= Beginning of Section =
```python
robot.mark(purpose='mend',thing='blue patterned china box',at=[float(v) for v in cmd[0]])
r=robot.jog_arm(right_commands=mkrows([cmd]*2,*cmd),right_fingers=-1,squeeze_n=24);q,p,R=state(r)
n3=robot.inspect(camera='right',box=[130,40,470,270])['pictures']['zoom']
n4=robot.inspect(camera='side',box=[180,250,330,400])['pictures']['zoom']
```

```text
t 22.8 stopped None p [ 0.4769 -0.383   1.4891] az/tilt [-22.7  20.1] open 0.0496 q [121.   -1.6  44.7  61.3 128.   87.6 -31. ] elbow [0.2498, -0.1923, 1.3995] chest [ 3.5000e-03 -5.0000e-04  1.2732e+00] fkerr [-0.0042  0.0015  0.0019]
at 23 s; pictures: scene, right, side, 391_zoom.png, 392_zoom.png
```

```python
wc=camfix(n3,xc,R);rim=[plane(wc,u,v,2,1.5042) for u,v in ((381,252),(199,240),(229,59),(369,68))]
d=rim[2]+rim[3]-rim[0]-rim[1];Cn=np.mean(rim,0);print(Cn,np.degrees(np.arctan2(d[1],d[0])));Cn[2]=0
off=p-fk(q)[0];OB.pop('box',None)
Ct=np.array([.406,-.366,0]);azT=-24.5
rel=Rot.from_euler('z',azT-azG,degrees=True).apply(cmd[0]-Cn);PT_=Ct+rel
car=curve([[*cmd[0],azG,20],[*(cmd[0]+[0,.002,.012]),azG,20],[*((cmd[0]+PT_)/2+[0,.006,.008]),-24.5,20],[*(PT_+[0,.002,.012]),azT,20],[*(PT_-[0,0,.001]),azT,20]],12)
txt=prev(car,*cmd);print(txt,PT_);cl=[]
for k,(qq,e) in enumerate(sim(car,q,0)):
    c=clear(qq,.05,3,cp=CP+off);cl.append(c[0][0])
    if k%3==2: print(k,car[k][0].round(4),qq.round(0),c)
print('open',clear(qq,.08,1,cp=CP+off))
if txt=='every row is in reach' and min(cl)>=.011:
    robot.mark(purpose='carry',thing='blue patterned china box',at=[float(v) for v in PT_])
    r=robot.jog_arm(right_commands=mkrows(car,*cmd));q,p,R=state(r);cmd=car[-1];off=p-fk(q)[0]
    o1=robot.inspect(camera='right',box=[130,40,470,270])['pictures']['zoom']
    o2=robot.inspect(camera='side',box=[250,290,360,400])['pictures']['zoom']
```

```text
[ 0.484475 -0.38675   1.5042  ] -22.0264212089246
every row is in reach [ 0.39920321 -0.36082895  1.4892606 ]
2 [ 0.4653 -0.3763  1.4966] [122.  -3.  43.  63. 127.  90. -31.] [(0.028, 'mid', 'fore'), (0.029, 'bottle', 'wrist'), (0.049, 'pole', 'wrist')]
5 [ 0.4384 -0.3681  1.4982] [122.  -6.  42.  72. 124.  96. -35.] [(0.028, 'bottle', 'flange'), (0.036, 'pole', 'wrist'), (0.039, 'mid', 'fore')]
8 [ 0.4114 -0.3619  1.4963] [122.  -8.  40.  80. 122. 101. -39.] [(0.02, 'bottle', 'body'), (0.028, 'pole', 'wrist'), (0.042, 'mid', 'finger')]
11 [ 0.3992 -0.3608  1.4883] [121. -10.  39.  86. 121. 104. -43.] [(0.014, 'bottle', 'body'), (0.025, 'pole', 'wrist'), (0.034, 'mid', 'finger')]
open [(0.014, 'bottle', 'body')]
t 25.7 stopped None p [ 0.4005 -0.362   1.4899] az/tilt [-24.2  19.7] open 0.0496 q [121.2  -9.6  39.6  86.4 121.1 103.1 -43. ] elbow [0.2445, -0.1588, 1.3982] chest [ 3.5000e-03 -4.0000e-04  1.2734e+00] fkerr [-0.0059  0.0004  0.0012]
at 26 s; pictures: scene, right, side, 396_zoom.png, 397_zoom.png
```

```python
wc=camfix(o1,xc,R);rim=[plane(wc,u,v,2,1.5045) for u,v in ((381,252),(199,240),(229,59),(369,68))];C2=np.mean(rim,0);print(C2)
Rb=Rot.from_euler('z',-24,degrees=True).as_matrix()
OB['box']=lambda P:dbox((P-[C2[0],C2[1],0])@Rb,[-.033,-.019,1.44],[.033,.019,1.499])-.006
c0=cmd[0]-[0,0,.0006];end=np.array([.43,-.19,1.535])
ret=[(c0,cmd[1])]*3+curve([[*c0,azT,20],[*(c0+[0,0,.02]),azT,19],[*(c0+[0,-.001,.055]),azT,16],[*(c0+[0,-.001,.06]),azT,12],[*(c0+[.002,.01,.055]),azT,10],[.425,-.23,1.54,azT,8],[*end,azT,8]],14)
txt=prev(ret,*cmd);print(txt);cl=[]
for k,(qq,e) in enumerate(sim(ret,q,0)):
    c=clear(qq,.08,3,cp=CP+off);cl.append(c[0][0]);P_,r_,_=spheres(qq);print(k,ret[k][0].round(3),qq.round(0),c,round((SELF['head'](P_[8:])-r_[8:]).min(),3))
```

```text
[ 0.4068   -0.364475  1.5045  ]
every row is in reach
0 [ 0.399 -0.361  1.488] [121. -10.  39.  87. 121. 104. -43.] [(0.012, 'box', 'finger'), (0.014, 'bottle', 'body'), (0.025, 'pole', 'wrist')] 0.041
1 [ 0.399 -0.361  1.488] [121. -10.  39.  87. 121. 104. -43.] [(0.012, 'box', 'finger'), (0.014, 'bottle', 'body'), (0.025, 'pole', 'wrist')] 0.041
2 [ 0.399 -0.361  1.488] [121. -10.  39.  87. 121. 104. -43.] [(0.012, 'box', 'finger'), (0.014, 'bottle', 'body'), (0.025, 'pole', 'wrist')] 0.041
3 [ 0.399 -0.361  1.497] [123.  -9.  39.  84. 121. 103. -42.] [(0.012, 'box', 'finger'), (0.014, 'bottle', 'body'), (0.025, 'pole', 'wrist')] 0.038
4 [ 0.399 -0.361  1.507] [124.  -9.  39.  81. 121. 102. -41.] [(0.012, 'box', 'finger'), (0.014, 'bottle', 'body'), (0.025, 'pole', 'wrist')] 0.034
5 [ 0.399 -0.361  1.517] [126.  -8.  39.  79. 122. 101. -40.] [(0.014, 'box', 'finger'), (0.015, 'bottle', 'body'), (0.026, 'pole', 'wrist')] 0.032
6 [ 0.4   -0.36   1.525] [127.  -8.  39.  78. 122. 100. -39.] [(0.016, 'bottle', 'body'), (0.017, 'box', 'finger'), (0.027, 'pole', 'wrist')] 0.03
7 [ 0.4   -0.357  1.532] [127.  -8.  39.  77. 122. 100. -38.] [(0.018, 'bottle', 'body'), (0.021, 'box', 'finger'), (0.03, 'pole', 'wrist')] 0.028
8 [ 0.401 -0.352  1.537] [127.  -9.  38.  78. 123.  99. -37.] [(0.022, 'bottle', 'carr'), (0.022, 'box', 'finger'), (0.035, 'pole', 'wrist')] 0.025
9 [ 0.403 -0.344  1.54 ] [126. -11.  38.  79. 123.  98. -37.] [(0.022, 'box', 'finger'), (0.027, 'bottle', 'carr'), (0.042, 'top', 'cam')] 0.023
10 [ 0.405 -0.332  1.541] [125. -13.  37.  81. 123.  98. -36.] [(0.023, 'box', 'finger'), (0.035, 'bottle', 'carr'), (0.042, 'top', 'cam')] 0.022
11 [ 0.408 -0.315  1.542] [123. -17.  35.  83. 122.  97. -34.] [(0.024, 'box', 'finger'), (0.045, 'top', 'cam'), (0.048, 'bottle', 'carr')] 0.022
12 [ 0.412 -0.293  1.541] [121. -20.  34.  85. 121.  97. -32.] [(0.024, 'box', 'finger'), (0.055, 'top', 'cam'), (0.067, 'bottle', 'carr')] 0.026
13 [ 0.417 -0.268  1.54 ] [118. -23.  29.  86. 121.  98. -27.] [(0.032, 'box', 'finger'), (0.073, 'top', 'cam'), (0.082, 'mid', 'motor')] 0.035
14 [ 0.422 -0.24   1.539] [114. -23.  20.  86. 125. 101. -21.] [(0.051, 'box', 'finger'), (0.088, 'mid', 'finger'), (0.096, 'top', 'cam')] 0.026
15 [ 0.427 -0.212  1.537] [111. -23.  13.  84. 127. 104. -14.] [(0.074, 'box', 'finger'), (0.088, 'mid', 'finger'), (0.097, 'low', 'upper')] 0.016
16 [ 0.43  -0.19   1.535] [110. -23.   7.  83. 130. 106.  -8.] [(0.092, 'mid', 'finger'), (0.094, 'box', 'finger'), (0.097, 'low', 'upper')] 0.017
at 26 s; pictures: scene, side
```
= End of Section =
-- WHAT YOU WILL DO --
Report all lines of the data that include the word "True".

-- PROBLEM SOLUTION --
rel=Rot.from_euler('z',azT-azG,degrees=True).apply(cmd[0]-Cn);PT_=Ct+rel
Rb=Rot.from_euler('z',-24,degrees=True).as_matrix()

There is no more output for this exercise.